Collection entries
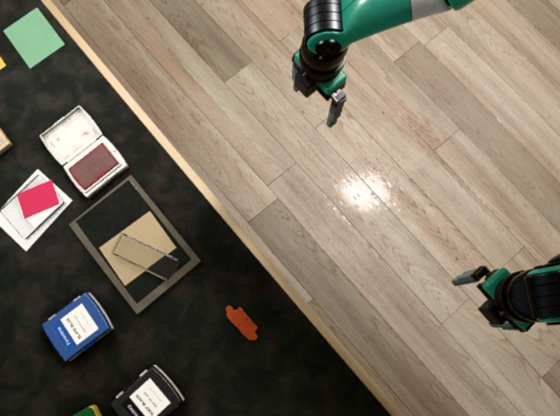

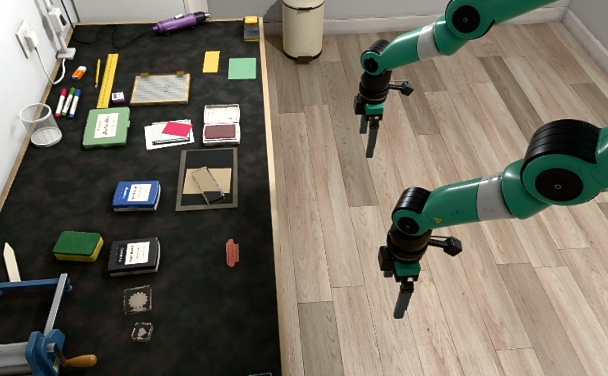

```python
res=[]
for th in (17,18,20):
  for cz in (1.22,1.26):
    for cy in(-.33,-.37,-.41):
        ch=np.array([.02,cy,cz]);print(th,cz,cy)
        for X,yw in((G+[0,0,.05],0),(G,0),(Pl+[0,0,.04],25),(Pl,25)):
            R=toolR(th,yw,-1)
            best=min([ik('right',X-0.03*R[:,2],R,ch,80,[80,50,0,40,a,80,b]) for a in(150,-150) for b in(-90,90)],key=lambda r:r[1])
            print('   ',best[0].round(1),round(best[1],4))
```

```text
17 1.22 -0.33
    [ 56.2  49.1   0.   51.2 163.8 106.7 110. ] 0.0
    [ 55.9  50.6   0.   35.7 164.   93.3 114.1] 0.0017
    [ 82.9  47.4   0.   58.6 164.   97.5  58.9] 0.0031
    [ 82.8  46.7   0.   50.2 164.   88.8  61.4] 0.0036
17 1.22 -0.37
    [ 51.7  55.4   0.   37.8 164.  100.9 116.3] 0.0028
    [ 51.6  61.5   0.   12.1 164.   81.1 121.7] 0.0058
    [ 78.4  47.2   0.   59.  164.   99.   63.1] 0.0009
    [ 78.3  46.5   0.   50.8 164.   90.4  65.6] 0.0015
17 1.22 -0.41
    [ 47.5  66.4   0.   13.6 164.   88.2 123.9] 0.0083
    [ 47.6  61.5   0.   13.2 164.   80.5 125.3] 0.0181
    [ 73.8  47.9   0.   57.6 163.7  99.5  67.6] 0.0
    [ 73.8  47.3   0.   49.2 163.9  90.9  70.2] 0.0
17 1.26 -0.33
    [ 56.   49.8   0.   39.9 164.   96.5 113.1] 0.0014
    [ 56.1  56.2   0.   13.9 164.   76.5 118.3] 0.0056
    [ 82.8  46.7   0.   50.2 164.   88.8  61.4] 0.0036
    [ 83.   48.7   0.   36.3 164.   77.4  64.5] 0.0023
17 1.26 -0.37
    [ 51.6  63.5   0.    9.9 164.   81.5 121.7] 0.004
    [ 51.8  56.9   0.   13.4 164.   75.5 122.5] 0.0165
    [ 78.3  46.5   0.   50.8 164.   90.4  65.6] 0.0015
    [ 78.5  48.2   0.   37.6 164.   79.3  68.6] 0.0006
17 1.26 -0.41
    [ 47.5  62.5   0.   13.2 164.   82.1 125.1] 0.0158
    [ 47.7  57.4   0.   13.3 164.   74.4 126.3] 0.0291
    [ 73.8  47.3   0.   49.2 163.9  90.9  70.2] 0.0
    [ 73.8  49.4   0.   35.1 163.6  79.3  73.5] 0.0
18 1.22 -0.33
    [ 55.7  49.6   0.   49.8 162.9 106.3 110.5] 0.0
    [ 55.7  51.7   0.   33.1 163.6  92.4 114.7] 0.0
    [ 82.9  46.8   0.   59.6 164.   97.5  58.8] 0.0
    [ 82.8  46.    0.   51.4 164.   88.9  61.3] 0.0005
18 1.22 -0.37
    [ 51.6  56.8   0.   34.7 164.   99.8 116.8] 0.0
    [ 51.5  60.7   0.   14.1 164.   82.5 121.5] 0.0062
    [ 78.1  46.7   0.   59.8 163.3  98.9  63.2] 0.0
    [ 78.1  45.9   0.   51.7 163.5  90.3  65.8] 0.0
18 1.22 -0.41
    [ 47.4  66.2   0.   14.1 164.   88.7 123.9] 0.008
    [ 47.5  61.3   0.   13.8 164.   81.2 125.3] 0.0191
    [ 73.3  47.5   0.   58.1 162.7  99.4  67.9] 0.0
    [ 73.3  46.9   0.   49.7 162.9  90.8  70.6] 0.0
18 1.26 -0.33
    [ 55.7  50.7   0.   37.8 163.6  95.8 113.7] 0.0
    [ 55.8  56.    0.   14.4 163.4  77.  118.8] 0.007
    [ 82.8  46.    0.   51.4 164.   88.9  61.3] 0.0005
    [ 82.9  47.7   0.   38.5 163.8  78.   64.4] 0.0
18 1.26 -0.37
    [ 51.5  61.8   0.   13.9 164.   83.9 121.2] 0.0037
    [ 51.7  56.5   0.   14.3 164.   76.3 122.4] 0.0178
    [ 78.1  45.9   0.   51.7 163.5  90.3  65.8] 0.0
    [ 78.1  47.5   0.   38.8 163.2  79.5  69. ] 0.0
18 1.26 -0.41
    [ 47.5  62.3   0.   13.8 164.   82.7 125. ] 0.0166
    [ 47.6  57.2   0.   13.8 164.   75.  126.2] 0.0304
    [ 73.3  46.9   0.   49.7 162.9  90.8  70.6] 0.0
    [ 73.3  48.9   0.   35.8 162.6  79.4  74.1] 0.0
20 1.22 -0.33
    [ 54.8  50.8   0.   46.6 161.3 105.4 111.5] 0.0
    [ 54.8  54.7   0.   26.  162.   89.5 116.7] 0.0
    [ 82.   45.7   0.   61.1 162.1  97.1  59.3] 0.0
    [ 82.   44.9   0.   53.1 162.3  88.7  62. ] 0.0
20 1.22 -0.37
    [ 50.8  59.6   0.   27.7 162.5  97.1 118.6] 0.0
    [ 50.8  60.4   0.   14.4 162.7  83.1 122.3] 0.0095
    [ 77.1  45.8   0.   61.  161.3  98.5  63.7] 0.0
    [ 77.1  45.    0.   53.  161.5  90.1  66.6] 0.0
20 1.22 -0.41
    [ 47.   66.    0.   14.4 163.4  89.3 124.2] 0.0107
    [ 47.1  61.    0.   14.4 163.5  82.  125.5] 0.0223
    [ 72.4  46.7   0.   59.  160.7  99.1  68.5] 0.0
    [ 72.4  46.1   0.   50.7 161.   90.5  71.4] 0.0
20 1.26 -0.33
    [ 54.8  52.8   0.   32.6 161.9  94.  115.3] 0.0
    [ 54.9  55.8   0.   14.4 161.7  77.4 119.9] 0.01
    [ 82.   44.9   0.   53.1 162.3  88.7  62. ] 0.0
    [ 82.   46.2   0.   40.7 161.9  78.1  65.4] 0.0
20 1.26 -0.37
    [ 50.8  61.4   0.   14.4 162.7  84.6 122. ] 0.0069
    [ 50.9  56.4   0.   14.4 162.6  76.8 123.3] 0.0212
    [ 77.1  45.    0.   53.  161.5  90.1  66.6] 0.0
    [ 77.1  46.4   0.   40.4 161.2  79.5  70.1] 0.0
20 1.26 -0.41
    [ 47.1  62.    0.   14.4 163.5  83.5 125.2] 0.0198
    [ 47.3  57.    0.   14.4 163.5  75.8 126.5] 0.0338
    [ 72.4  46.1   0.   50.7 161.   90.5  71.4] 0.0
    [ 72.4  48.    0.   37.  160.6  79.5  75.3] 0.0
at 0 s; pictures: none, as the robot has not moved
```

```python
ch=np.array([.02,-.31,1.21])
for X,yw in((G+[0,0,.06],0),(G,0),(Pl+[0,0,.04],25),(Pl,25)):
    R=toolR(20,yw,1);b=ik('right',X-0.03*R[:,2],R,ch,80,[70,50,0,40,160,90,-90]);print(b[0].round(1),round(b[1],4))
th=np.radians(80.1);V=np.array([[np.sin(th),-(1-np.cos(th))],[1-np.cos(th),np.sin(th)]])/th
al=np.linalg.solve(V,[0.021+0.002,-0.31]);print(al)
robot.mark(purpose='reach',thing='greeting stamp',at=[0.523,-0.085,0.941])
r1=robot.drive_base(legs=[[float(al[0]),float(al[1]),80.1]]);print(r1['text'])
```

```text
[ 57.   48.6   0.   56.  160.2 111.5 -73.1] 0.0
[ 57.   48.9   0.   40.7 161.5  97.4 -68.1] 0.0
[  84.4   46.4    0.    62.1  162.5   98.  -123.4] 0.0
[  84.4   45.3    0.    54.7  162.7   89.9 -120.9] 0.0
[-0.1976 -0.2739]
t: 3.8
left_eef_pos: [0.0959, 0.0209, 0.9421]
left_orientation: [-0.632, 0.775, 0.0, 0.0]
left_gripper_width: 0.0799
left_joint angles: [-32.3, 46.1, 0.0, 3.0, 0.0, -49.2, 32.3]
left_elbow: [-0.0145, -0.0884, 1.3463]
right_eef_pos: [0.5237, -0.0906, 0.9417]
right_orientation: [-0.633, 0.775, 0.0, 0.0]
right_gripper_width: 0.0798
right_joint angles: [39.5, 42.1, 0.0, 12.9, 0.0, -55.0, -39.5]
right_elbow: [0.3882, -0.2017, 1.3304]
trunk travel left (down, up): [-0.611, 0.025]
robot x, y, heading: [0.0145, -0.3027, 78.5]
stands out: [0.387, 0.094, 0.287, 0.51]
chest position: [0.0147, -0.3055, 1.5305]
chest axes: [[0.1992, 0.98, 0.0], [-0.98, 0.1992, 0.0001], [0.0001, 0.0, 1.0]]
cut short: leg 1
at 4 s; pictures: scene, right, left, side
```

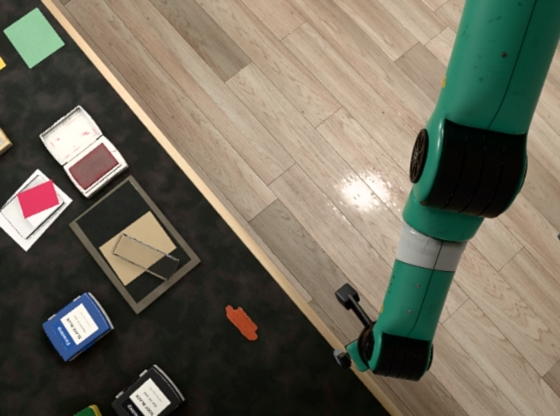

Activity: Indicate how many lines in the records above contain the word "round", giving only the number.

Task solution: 2